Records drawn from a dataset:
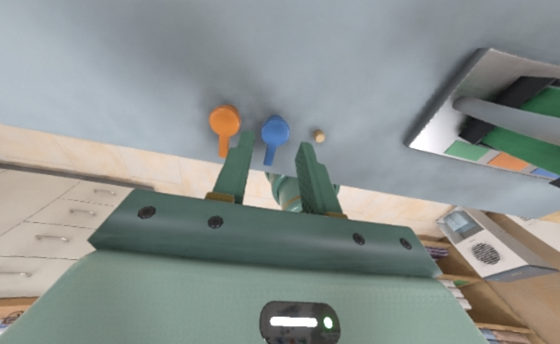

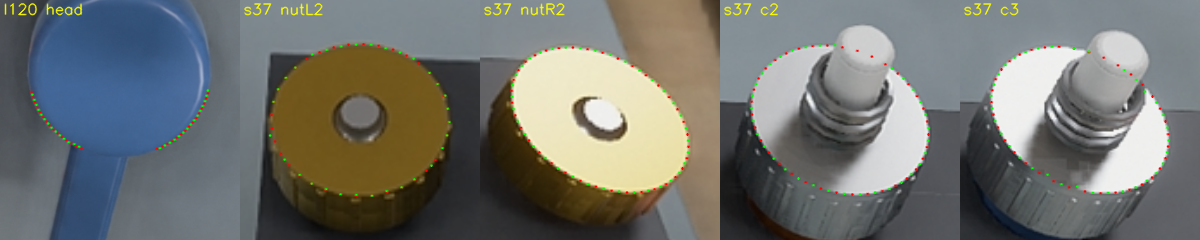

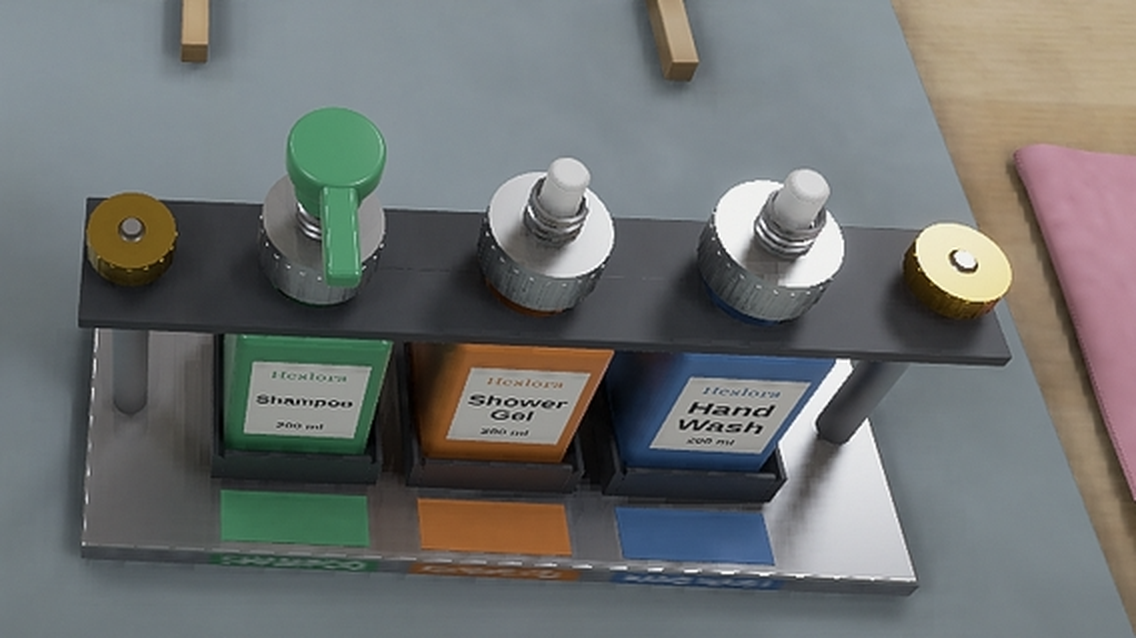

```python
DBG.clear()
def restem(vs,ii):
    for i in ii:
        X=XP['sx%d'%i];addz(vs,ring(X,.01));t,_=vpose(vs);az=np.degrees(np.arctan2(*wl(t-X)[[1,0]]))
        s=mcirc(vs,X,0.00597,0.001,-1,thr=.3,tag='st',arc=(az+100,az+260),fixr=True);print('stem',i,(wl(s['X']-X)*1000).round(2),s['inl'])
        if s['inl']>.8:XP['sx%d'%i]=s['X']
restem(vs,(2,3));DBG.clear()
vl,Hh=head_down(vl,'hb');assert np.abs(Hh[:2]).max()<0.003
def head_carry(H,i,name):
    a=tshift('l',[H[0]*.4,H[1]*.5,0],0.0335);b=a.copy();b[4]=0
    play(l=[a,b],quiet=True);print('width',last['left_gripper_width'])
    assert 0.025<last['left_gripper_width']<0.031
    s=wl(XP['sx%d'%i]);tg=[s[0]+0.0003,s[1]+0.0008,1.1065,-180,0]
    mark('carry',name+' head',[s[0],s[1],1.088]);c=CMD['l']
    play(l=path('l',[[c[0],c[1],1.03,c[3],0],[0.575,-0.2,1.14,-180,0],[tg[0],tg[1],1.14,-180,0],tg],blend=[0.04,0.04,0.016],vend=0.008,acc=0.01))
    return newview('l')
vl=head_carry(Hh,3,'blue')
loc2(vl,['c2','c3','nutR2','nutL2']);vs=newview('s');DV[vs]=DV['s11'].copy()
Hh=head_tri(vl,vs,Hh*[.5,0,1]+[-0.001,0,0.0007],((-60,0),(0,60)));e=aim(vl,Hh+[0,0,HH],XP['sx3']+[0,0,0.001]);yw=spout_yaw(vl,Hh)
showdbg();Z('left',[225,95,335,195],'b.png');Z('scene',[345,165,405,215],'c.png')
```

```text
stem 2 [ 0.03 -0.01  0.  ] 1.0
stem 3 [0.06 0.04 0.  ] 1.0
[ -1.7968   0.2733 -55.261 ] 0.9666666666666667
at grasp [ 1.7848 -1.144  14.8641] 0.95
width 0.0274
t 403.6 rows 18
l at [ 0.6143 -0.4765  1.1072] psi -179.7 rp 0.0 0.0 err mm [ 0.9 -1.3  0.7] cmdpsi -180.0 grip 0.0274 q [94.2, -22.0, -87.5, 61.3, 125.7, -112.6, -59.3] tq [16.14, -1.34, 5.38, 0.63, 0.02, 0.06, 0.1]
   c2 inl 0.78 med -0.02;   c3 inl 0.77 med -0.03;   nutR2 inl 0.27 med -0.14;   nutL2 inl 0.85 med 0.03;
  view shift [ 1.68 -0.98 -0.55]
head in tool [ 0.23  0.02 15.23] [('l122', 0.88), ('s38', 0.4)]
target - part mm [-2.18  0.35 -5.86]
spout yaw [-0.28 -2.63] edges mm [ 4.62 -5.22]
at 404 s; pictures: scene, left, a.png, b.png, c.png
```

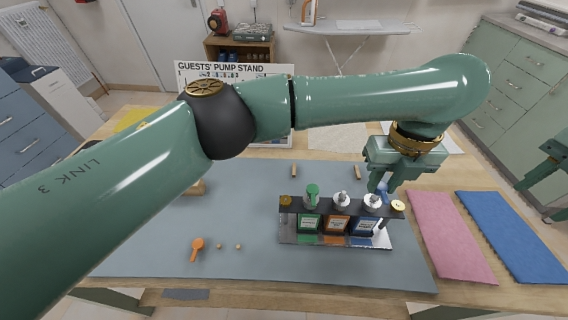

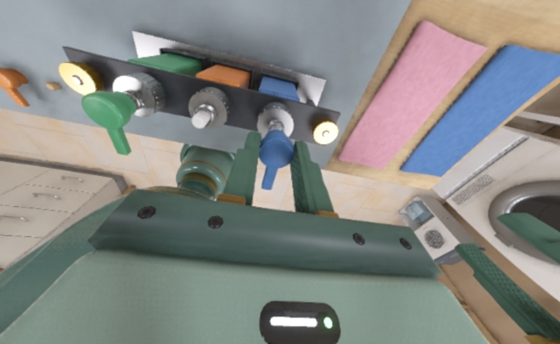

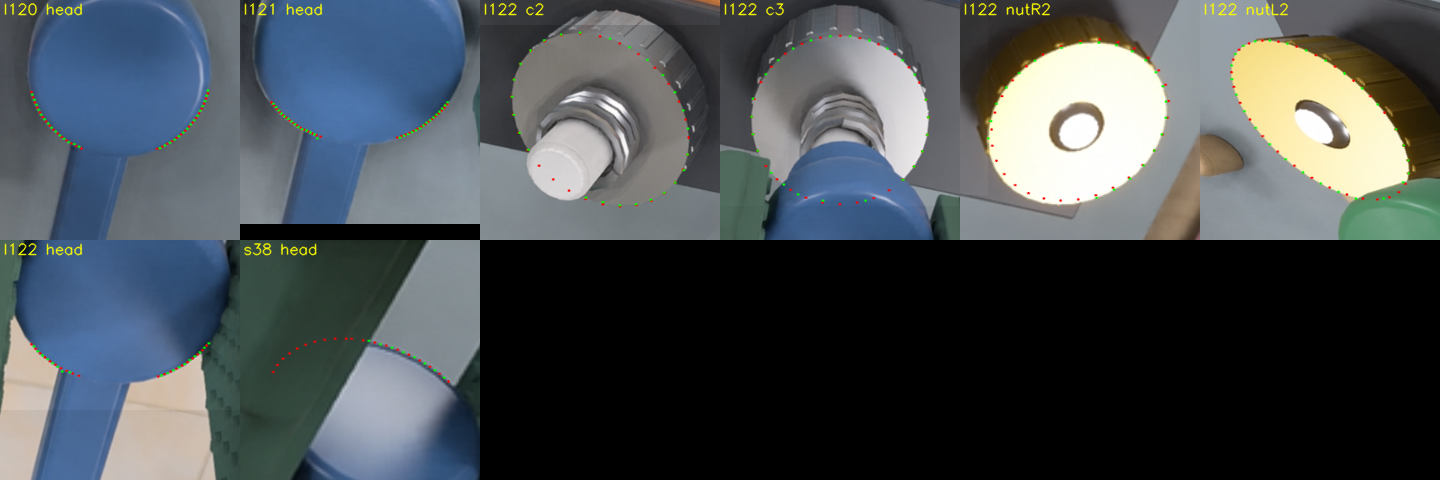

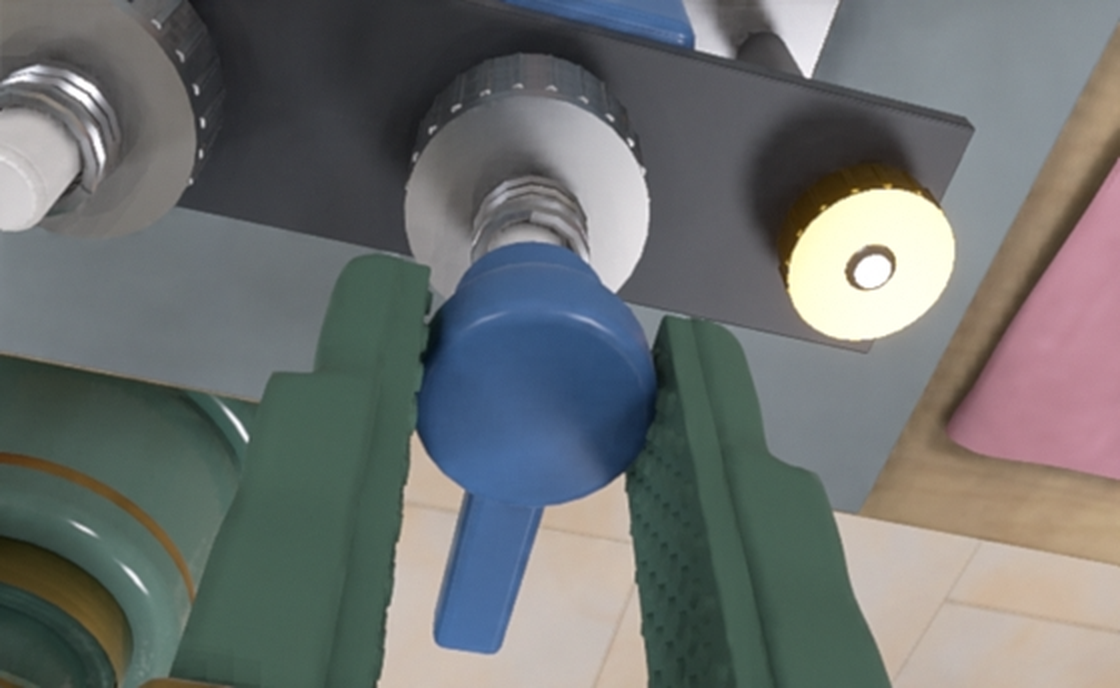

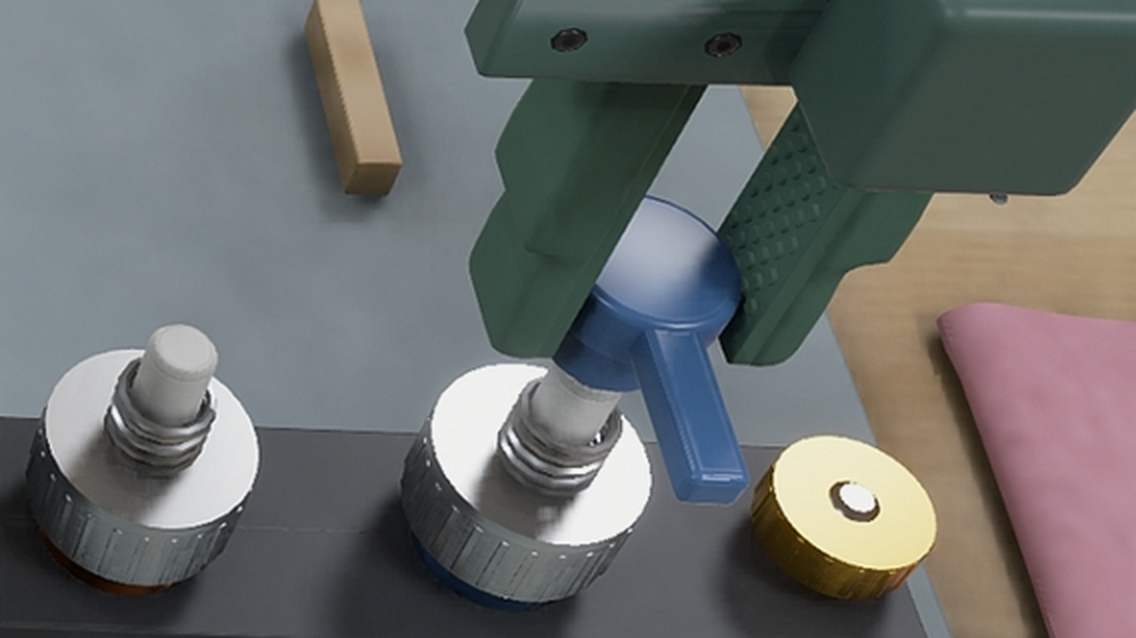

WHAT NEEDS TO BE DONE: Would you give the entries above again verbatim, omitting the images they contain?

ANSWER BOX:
```python
DBG.clear()
def restem(vs,ii):
    for i in ii:
        X=XP['sx%d'%i];addz(vs,ring(X,.01));t,_=vpose(vs);az=np.degrees(np.arctan2(*wl(t-X)[[1,0]]))
        s=mcirc(vs,X,0.00597,0.001,-1,thr=.3,tag='st',arc=(az+100,az+260),fixr=True);print('stem',i,(wl(s['X']-X)*1000).round(2),s['inl'])
        if s['inl']>.8:XP['sx%d'%i]=s['X']
restem(vs,(2,3));DBG.clear()
vl,Hh=head_down(vl,'hb');assert np.abs(Hh[:2]).max()<0.003
def head_carry(H,i,name):
    a=tshift('l',[H[0]*.4,H[1]*.5,0],0.0335);b=a.copy();b[4]=0
    play(l=[a,b],quiet=True);print('width',last['left_gripper_width'])
    assert 0.025<last['left_gripper_width']<0.031
    s=wl(XP['sx%d'%i]);tg=[s[0]+0.0003,s[1]+0.0008,1.1065,-180,0]
    mark('carry',name+' head',[s[0],s[1],1.088]);c=CMD['l']
    play(l=path('l',[[c[0],c[1],1.03,c[3],0],[0.575,-0.2,1.14,-180,0],[tg[0],tg[1],1.14,-180,0],tg],blend=[0.04,0.04,0.016],vend=0.008,acc=0.01))
    return newview('l')
vl=head_carry(Hh,3,'blue')
loc2(vl,['c2','c3','nutR2','nutL2']);vs=newview('s');DV[vs]=DV['s11'].copy()
Hh=head_tri(vl,vs,Hh*[.5,0,1]+[-0.001,0,0.0007],((-60,0),(0,60)));e=aim(vl,Hh+[0,0,HH],XP['sx3']+[0,0,0.001]);yw=spout_yaw(vl,Hh)
showdbg();Z('left',[225,95,335,195],'b.png');Z('scene',[345,165,405,215],'c.png')
```

```text
stem 2 [ 0.03 -0.01  0.  ] 1.0
stem 3 [0.06 0.04 0.  ] 1.0
[ -1.7968   0.2733 -55.261 ] 0.9666666666666667
at grasp [ 1.7848 -1.144  14.8641] 0.95
width 0.0274
t 403.6 rows 18
l at [ 0.6143 -0.4765  1.1072] psi -179.7 rp 0.0 0.0 err mm [ 0.9 -1.3  0.7] cmdpsi -180.0 grip 0.0274 q [94.2, -22.0, -87.5, 61.3, 125.7, -112.6, -59.3] tq [16.14, -1.34, 5.38, 0.63, 0.02, 0.06, 0.1]
   c2 inl 0.78 med -0.02;   c3 inl 0.77 med -0.03;   nutR2 inl 0.27 med -0.14;   nutL2 inl 0.85 med 0.03;
  view shift [ 1.68 -0.98 -0.55]
head in tool [ 0.23  0.02 15.23] [('l122', 0.88), ('s38', 0.4)]
target - part mm [-2.18  0.35 -5.86]
spout yaw [-0.28 -2.63] edges mm [ 4.62 -5.22]
at 404 s; pictures: scene, left, a.png, b.png, c.png
```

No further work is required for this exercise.